Brousse still had not grasped Betty’s plan, but he trusted her. He took off his jacket, undid his tie, and had removed his shirt. He was unfastening his belt when the door opened.
A bright cone of light scanned the room, coming to a sudden halt when it focused on Betty. The light held steady, illuminating her nakedness.
“Oh, la la,” said Betty in a voice more playful than shocked. She tried to cover herself with her hands, but her modesty was half-hearted and deliberately careless. She wanted the watchman to get a good, long look. Regardless of any suspicions that had been previously brewing, it was important that he now understood the couple had entered the embassy with only one thing on their feverish minds.
“I beg your pardon a thousand times, Madame,” muttered the watchman as he finally extinguished the flashlight. Flustered, he hurried off, closing the door firmly behind him.
A peal of triumph in her voice, Betty told Charles, “There was method in my madness.”
The two lovers then went to the window and, using a flashlight, signaled the safecracker to enter through the window. The safe opened on the first try. On the ground, an OSS man, who held a ladder for the safecracker, took the code books and scurried off.
The copying of the code books was completed and they were returned by the OSS man at 4:30—just minutes before the cleaning crews would arrive to clean the offices. The codebooks were placed back in the safe and the lovers strode out of the embassy as if they didn’t have a care in the world. They went back to her hotel where the OSS men had all of the copies of the codebooks in hand. Days later they were in the hands of the British intelligence codebreakers at Bletchley Park.
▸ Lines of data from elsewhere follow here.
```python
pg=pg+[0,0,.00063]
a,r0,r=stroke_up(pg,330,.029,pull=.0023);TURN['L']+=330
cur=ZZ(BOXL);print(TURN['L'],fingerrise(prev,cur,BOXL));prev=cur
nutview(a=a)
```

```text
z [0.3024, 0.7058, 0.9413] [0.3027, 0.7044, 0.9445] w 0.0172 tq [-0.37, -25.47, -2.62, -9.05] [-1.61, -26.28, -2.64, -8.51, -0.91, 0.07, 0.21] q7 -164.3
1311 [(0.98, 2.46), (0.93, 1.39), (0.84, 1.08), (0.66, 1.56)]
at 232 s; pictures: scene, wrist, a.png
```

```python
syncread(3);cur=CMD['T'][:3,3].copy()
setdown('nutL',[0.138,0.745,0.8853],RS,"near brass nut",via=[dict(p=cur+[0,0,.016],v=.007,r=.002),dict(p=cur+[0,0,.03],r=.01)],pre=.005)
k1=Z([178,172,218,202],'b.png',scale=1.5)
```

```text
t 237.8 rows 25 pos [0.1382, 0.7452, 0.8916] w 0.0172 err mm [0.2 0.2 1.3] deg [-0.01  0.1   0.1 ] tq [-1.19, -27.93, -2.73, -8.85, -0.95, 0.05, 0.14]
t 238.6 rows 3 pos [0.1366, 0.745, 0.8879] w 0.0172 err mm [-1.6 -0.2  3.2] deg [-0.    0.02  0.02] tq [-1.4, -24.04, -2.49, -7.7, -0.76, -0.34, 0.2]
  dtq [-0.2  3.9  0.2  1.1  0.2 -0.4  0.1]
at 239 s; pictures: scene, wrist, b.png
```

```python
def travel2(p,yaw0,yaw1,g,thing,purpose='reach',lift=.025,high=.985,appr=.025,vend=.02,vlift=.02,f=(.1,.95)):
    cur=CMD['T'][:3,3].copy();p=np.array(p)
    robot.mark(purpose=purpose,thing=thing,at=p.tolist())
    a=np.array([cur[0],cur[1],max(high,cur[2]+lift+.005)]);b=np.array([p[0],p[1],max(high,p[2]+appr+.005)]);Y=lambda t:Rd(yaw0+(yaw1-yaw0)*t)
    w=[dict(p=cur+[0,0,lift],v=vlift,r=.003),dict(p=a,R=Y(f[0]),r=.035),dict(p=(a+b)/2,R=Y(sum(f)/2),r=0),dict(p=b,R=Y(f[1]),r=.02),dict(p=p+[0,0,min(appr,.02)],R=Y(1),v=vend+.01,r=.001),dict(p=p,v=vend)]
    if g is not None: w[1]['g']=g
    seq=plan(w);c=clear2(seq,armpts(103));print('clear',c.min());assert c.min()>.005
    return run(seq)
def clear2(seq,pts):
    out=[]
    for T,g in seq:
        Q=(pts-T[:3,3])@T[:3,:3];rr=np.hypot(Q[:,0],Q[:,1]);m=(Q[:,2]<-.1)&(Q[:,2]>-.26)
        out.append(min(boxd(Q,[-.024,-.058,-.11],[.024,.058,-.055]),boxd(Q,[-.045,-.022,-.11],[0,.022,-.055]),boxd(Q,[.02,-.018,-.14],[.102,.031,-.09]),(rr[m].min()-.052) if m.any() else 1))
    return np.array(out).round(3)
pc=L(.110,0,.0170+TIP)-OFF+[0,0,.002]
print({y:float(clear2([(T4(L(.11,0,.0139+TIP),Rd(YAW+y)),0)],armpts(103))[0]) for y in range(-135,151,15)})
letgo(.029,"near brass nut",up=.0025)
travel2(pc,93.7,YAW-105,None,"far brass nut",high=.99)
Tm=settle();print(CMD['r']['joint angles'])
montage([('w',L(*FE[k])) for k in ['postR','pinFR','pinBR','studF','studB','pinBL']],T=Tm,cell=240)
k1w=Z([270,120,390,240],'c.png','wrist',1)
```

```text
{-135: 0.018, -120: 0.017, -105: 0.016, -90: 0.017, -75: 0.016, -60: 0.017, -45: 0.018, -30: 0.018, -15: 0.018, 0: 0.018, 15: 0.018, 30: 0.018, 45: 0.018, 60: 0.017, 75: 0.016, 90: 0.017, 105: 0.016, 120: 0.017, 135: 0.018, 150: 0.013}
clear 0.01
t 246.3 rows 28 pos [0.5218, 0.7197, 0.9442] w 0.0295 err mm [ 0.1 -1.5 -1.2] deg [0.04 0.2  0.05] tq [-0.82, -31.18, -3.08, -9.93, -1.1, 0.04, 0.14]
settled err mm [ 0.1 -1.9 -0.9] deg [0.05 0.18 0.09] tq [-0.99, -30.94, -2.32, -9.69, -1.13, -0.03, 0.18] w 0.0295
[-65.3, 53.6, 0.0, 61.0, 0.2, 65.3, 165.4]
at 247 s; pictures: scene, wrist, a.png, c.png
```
The English and Americans soon used the Vichy codes to their advantage. Most importantly, in the upcoming invasion of North Africa, called “Operation Torch.” More than 30,000 Allied assault troops landed on beaches east and west of Algiers, relying on intelligence gleaned from the Vichy’s decoded messages.
After the North Africa invasion, Pack would work for both British intelligence and the OSS, but none of her subsequent work would have the intrigue of her standing nude in an office, wearing only pearls and high heels while stealing a foreign government’s codes.
Epilogue
Life wasn’t kind to any of the major players in this story. Arthur Pack committed suicide in 1945. Brousse divorced his wife and he and Betty Pack married. In what should have been a storybook finish, the two moved to the Château de Castelnou, a French medieval castle in the commune of Castelnou in the Pyrénées Alps.
But Pack would die of throat cancer in 1963. Several years later, Brousse would die of electrocution—killed by his electric blanket. Much of the castle was damaged in the resultant fire.
Pack never felt remorse or shame from her methods of garnering information. In her obituary, it was written, “She used sex like James Bond uses a Beretta.” She was quoted after the war in an interview saying she was motivated by patriotism:
“Ashamed? Not in the least. My superiors told me that the results of my work saved thousands of British and American lives…It involved me in situations from which ‘respectable’ women draw back—but mine was total commitment. Wars are not won by respectable methods.”
There is a film in the works about Pack and her exploits, and reportedly Jennifer Lawrence is set to play the auburn-haired beauty.